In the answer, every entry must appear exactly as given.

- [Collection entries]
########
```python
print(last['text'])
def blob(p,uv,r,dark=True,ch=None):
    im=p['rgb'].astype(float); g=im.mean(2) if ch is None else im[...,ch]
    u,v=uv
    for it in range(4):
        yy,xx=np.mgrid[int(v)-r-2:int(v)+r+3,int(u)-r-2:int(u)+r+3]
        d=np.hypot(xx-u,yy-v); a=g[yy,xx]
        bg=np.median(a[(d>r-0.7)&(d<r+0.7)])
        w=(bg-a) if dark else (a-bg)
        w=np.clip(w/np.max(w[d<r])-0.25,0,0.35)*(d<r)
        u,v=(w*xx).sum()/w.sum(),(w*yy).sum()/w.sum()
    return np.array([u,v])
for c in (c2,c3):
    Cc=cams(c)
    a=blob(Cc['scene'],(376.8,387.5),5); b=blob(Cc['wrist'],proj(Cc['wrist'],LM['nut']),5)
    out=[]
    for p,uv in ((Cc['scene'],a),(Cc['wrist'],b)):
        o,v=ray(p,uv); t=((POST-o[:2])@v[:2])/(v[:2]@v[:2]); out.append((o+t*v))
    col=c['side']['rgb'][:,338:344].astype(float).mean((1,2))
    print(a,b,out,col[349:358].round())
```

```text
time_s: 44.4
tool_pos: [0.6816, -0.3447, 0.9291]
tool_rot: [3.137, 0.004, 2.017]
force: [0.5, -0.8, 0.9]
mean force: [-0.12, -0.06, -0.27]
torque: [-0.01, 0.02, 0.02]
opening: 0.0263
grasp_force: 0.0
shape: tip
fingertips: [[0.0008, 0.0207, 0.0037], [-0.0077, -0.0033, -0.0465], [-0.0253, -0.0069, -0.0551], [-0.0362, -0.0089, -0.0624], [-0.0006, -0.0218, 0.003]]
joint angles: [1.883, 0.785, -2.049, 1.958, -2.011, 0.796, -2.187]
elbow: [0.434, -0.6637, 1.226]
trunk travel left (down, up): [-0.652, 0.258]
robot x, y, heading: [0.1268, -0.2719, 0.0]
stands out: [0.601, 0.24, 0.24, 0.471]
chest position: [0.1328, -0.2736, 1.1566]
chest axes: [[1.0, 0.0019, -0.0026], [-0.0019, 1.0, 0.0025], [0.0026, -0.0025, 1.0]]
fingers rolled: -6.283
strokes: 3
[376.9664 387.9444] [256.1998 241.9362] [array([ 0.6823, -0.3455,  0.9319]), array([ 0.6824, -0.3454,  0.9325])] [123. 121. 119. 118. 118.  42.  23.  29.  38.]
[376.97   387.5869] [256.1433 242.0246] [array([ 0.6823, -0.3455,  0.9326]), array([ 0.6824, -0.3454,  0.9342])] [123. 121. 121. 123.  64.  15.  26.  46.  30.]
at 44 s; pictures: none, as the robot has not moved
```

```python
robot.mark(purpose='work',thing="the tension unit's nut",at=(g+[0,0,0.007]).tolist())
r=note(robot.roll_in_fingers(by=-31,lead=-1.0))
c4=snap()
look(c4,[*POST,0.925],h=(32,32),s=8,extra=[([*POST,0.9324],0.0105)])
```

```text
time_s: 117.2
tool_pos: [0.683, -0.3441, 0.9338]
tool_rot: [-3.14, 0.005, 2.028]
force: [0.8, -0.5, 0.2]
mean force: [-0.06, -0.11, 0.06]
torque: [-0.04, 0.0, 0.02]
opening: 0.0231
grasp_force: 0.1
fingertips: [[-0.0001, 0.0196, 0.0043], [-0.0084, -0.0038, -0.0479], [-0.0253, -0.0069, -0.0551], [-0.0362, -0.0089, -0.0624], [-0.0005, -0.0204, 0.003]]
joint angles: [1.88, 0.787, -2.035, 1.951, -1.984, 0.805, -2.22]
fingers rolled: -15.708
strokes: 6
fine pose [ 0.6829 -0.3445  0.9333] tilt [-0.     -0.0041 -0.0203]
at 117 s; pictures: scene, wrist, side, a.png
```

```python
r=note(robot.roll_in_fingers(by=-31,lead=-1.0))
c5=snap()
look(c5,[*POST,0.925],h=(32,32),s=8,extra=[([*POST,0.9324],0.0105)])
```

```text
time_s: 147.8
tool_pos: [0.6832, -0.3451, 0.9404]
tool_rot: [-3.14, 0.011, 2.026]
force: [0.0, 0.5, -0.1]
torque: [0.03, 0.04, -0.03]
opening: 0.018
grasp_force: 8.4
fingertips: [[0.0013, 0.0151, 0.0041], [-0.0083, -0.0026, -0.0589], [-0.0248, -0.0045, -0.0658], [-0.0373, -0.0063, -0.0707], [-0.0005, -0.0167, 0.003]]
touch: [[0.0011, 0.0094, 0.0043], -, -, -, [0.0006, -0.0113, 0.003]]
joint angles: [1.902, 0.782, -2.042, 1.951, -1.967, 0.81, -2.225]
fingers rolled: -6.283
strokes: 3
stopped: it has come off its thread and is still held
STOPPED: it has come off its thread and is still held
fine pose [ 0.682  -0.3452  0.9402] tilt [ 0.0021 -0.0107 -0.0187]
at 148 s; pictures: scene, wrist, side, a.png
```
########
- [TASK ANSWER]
```python
print(last['text'])
def blob(p,uv,r,dark=True,ch=None):
    im=p['rgb'].astype(float); g=im.mean(2) if ch is None else im[...,ch]
    u,v=uv
    for it in range(4):
        yy,xx=np.mgrid[int(v)-r-2:int(v)+r+3,int(u)-r-2:int(u)+r+3]
        d=np.hypot(xx-u,yy-v); a=g[yy,xx]
        bg=np.median(a[(d>r-0.7)&(d<r+0.7)])
        w=(bg-a) if dark else (a-bg)
        w=np.clip(w/np.max(w[d<r])-0.25,0,0.35)*(d<r)
        u,v=(w*xx).sum()/w.sum(),(w*yy).sum()/w.sum()
    return np.array([u,v])
for c in (c2,c3):
    Cc=cams(c)
    a=blob(Cc['scene'],(376.8,387.5),5); b=blob(Cc['wrist'],proj(Cc['wrist'],LM['nut']),5)
    out=[]
    for p,uv in ((Cc['scene'],a),(Cc['wrist'],b)):
        o,v=ray(p,uv); t=((POST-o[:2])@v[:2])/(v[:2]@v[:2]); out.append((o+t*v))
    col=c['side']['rgb'][:,338:344].astype(float).mean((1,2))
    print(a,b,out,col[349:358].round())
```

```text
time_s: 44.4
tool_pos: [0.6816, -0.3447, 0.9291]
tool_rot: [3.137, 0.004, 2.017]
force: [0.5, -0.8, 0.9]
mean force: [-0.12, -0.06, -0.27]
torque: [-0.01, 0.02, 0.02]
opening: 0.0263
grasp_force: 0.0
shape: tip
fingertips: [[0.0008, 0.0207, 0.0037], [-0.0077, -0.0033, -0.0465], [-0.0253, -0.0069, -0.0551], [-0.0362, -0.0089, -0.0624], [-0.0006, -0.0218, 0.003]]
joint angles: [1.883, 0.785, -2.049, 1.958, -2.011, 0.796, -2.187]
elbow: [0.434, -0.6637, 1.226]
trunk travel left (down, up): [-0.652, 0.258]
robot x, y, heading: [0.1268, -0.2719, 0.0]
stands out: [0.601, 0.24, 0.24, 0.471]
chest position: [0.1328, -0.2736, 1.1566]
chest axes: [[1.0, 0.0019, -0.0026], [-0.0019, 1.0, 0.0025], [0.0026, -0.0025, 1.0]]
fingers rolled: -6.283
strokes: 3
[376.9664 387.9444] [256.1998 241.9362] [array([ 0.6823, -0.3455,  0.9319]), array([ 0.6824, -0.3454,  0.9325])] [123. 121. 119. 118. 118.  42.  23.  29.  38.]
[376.97   387.5869] [256.1433 242.0246] [array([ 0.6823, -0.3455,  0.9326]), array([ 0.6824, -0.3454,  0.9342])] [123. 121. 121. 123.  64.  15.  26.  46.  30.]
at 44 s; pictures: none, as the robot has not moved
```

```python
robot.mark(purpose='work',thing="the tension unit's nut",at=(g+[0,0,0.007]).tolist())
r=note(robot.roll_in_fingers(by=-31,lead=-1.0))
c4=snap()
look(c4,[*POST,0.925],h=(32,32),s=8,extra=[([*POST,0.9324],0.0105)])
```

```text
time_s: 117.2
tool_pos: [0.683, -0.3441, 0.9338]
tool_rot: [-3.14, 0.005, 2.028]
force: [0.8, -0.5, 0.2]
mean force: [-0.06, -0.11, 0.06]
torque: [-0.04, 0.0, 0.02]
opening: 0.0231
grasp_force: 0.1
fingertips: [[-0.0001, 0.0196, 0.0043], [-0.0084, -0.0038, -0.0479], [-0.0253, -0.0069, -0.0551], [-0.0362, -0.0089, -0.0624], [-0.0005, -0.0204, 0.003]]
joint angles: [1.88, 0.787, -2.035, 1.951, -1.984, 0.805, -2.22]
fingers rolled: -15.708
strokes: 6
fine pose [ 0.6829 -0.3445  0.9333] tilt [-0.     -0.0041 -0.0203]
at 117 s; pictures: scene, wrist, side, a.png
```

```python
r=note(robot.roll_in_fingers(by=-31,lead=-1.0))
c5=snap()
look(c5,[*POST,0.925],h=(32,32),s=8,extra=[([*POST,0.9324],0.0105)])
```

```text
time_s: 147.8
tool_pos: [0.6832, -0.3451, 0.9404]
tool_rot: [-3.14, 0.011, 2.026]
force: [0.0, 0.5, -0.1]
torque: [0.03, 0.04, -0.03]
opening: 0.018
grasp_force: 8.4
fingertips: [[0.0013, 0.0151, 0.0041], [-0.0083, -0.0026, -0.0589], [-0.0248, -0.0045, -0.0658], [-0.0373, -0.0063, -0.0707], [-0.0005, -0.0167, 0.003]]
touch: [[0.0011, 0.0094, 0.0043], -, -, -, [0.0006, -0.0113, 0.003]]
joint angles: [1.902, 0.782, -2.042, 1.951, -1.967, 0.81, -2.225]
fingers rolled: -6.283
strokes: 3
stopped: it has come off its thread and is still held
STOPPED: it has come off its thread and is still held
fine pose [ 0.682  -0.3452  0.9402] tilt [ 0.0021 -0.0107 -0.0187]
at 148 s; pictures: scene, wrist, side, a.png
```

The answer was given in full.